Washington, Mar 08: The Bush administration is confident it has found a novel, inexpensive way to clear overgrown forests and prevent catastrophic wildfires. Critics say it's a blatant giveaway to timber companies.
The plan, approved last month as part of a giant spending bill, allows logging companies to cut large, commercially valuable trees in national forests in exchange for clearing smaller, more fire-prone trees and brush.
Known as "stewardship contracting," the approach allows the US Forest Service and Bureau of Land Management to issue 10-year contracts to private contractors for clearance work with no limits on the size of trees to be cut or the number of acres cleared.
By allowing long-term contracts, the programme gives companies incentive to invest needed equipment while saving the government much of the cost of wildfire prevention – in effect paying them with trees, said agriculture undersecretary Mark Rey, the plan's chief architect.
Critics say timber companies are unlikely stewards and say the administration is turning over huge swaths of national forests to an industry that supported President Bush in 2000.
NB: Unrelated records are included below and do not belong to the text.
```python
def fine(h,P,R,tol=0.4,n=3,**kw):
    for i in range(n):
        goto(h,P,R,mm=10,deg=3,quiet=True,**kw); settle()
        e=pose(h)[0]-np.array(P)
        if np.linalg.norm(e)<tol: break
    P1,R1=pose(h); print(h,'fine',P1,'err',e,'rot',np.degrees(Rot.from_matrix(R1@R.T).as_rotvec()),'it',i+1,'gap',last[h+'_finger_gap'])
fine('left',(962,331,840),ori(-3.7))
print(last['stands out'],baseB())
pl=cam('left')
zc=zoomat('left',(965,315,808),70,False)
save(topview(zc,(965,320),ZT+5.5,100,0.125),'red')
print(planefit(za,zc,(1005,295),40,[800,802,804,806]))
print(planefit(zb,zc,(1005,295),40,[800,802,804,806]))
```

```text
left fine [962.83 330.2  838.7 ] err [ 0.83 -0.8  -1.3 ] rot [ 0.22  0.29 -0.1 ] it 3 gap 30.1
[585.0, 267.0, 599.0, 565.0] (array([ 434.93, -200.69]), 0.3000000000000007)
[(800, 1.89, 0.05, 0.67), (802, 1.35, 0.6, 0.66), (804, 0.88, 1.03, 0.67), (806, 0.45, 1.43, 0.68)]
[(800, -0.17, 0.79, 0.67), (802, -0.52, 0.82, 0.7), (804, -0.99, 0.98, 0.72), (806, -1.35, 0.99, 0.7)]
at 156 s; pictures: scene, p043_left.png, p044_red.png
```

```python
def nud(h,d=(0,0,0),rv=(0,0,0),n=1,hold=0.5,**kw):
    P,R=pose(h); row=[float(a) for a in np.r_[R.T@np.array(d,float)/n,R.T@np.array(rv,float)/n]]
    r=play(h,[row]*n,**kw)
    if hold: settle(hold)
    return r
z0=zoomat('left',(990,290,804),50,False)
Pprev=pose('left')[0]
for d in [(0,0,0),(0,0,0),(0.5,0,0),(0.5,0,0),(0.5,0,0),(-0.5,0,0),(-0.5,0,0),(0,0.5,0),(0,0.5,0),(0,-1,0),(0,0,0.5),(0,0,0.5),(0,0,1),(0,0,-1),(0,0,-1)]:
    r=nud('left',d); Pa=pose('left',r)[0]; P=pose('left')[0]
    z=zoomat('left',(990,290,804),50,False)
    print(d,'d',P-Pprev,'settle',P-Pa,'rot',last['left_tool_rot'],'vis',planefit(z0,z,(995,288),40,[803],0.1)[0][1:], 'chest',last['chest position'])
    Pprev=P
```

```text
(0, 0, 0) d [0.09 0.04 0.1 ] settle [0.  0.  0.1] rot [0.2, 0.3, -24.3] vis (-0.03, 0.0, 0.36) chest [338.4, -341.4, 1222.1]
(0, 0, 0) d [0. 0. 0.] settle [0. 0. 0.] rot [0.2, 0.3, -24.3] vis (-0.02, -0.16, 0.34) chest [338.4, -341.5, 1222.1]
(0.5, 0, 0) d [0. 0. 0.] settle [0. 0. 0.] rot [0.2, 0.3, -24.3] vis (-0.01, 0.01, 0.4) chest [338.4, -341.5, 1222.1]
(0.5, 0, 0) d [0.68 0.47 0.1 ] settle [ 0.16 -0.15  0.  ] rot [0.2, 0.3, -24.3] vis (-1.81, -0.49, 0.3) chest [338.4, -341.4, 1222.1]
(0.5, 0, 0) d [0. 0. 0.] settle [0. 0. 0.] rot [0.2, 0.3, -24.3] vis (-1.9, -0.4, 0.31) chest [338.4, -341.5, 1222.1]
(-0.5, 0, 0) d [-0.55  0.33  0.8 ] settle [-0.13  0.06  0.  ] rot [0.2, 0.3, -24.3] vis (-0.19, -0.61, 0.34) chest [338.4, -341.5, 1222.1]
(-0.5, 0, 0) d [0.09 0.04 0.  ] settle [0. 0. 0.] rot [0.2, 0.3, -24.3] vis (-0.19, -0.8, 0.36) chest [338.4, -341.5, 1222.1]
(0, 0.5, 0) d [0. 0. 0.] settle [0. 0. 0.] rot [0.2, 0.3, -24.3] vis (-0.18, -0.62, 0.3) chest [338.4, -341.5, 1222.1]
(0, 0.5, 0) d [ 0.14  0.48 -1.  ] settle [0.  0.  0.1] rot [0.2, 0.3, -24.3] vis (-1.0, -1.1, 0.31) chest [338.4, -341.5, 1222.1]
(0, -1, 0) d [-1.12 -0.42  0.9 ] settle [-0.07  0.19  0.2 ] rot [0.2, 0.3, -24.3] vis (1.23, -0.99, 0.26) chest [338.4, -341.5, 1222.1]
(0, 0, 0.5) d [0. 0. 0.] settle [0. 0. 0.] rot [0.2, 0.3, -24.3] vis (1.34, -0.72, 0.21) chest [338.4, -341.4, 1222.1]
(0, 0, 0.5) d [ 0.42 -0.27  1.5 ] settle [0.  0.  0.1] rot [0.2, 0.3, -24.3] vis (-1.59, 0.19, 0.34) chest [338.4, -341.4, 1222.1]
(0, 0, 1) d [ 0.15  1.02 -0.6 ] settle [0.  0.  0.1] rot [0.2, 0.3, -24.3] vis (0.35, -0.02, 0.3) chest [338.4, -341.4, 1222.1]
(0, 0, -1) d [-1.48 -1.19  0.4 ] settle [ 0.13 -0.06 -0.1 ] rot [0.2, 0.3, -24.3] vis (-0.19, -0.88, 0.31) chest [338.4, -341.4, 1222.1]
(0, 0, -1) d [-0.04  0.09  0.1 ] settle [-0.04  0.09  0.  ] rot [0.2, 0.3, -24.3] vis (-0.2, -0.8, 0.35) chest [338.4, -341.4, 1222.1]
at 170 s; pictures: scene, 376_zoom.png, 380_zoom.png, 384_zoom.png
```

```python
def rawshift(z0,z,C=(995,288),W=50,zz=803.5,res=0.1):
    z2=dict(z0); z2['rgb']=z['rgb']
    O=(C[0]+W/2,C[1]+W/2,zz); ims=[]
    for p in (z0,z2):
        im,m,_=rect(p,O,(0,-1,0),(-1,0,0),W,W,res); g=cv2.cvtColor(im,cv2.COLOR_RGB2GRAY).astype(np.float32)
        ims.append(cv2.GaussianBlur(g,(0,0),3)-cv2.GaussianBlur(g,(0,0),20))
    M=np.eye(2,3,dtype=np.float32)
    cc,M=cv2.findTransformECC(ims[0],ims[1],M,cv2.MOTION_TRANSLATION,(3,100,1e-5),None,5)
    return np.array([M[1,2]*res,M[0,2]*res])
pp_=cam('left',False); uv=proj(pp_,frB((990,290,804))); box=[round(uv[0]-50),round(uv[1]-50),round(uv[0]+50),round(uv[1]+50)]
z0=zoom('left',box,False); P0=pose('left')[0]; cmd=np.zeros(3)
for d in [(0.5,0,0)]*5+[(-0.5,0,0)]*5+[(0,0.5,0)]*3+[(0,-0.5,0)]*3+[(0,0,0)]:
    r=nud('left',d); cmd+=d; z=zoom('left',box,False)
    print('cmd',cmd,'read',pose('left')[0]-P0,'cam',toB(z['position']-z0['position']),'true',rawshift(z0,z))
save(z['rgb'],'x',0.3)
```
"The bottom line: it's a license to steal," said Marty Hayden, legislative director for Earthjustice, an environmental advocacy group.



As a practical matter, timber companies are not going to clear worthless forest underbrush at a commercial loss, Hayden and other critics say.



"To pay for it, you need big trees, in areas that are not close to communities," Hayden said. "These are older trees, deep in the forest, that are exactly what we do not need to be thinning."